On June 12, the French government will host 60 major donors, foreign governments and non-governmental actors, at the Paris Donor Conference for Afghanistan. The Afghan government will be asking the international community to commit to $50 billion in aid for the coming years.  We at CIVIC wanted to make sure that at least part of that commitment goes to help those Afghan families and communities caught in the past and ongoing conflict. This weekend I attended the civil society forum on Afghanistan, where NGOs and members of the private sector had a nominal opportunity to provide recommendations and guidance for those representatives deciding the international community’s commitment in June.

I say nominal because the civil society forum was pulled together at the last minute, with many NGOs complaining that the process of selecting attendees and of developing the agenda was not transparent, open, or representative. Debate on the broader issues in Afghanistan was cabined into a two hour period and limited to the list of 4 or 5 issues pre-slotted on the agenda.
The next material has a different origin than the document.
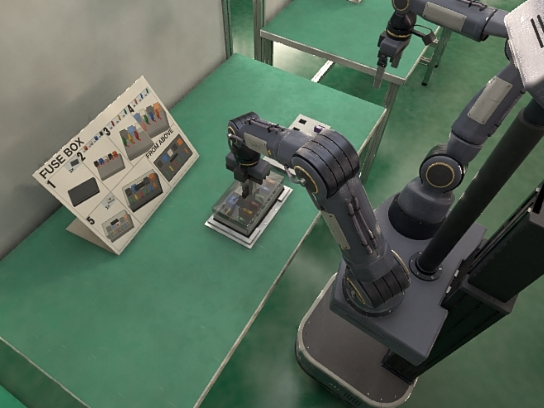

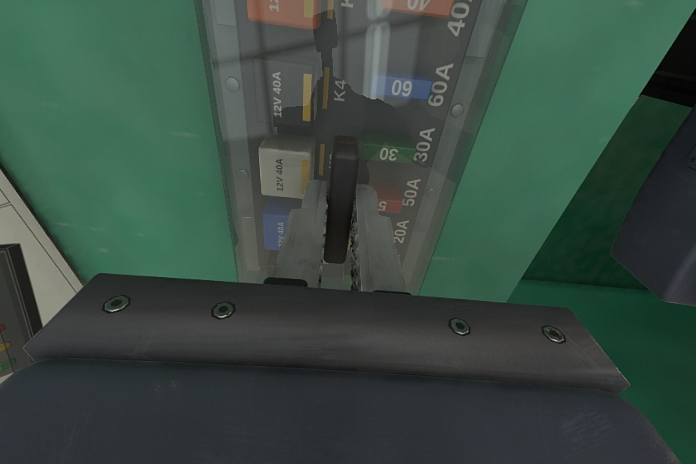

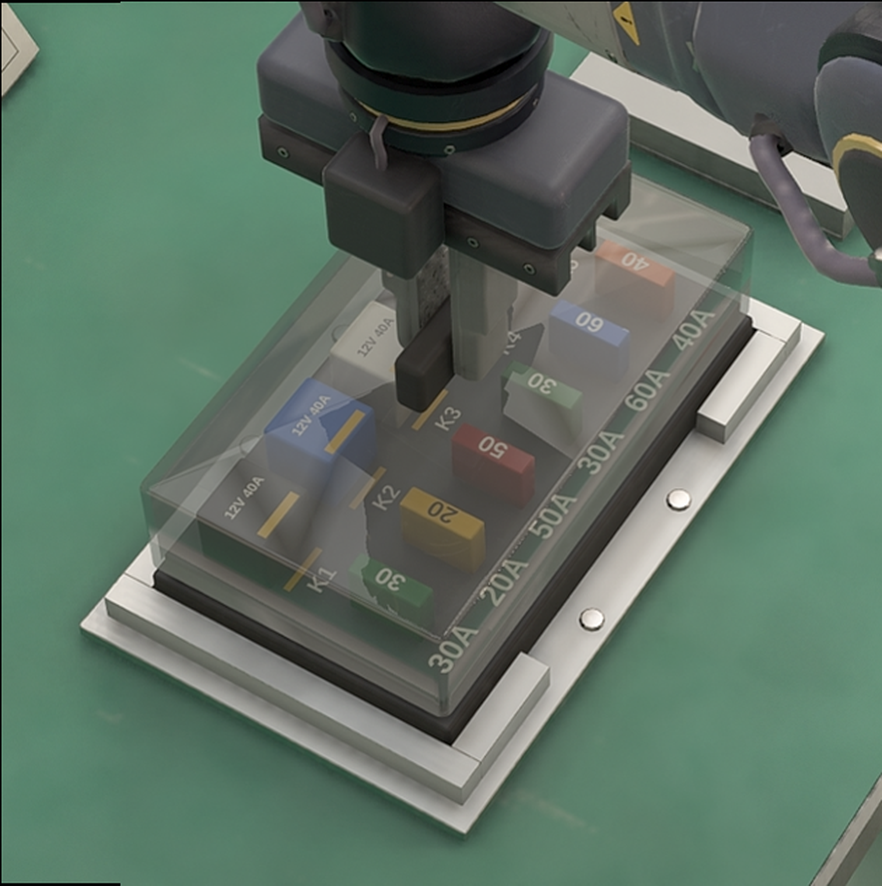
I attended the human rights session, where issues of transitional justice and civilian casualties were notably absent from the agenda. By the time the round table speakers had spoken on the pre-approved topics there was only 10 minutes left to formulate concrete recommendations on the human rights situation in Afghanistan. I raised my hand to question the glaring lack of discussion and debate on the critical topic of how to help civilians still suffering from the ongoing conflict, but I was pre-empted by not one but four Afghans representing different organizations and institutions in Afghanistan. Many of them worked for organizations that were not directly linked to issues of civilian casualties or redressing the costs of conflict, but each one of them as an Afghan  knew how critical such relief and recognition was to their country.

In the end, we were able to submit several concrete recommendations urging representatives at the Paris Conference to recognize civilian losses in past and ongoing conflicts (particularly those caused by international military forces); and to support existing initiatives providing emergency relief, humanitarian aid or compensation to Afghan victims of conflict.  Given the context of the conference and the hasty treatment of the civil society forum, we can only hope that representatives at the Paris Donor Conference will take these recommendations seriously.